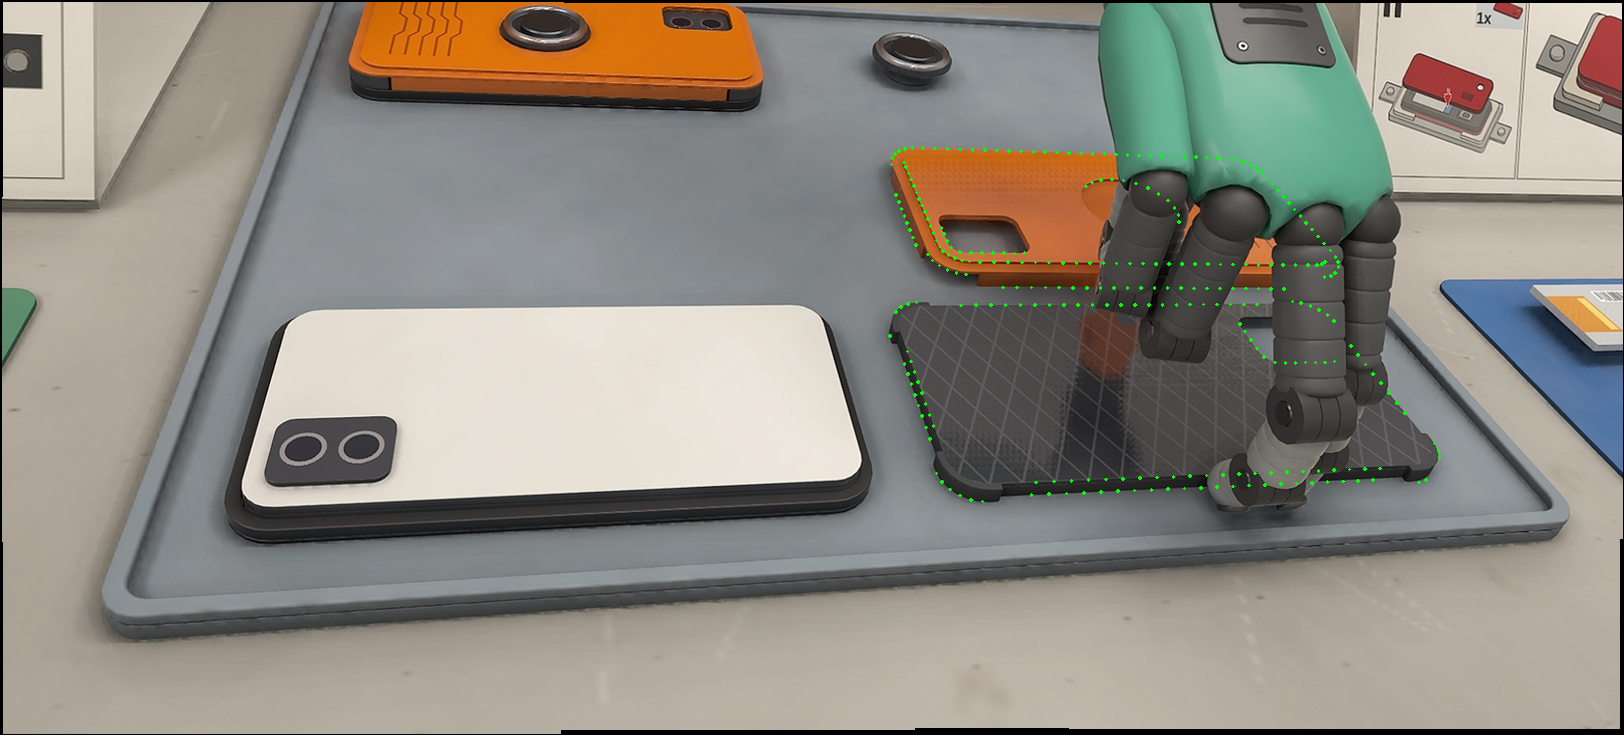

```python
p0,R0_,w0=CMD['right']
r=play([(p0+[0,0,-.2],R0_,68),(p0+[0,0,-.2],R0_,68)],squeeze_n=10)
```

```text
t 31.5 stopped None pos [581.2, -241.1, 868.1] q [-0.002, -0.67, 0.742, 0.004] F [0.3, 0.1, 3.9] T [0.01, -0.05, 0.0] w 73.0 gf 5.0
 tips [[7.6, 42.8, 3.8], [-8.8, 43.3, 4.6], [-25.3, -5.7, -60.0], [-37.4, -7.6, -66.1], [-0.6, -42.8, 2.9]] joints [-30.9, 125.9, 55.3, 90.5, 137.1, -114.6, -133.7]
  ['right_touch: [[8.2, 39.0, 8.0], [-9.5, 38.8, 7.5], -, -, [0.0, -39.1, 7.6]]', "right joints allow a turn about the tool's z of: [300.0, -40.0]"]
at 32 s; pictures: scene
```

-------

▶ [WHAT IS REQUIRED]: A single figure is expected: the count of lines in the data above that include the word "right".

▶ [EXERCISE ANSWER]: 2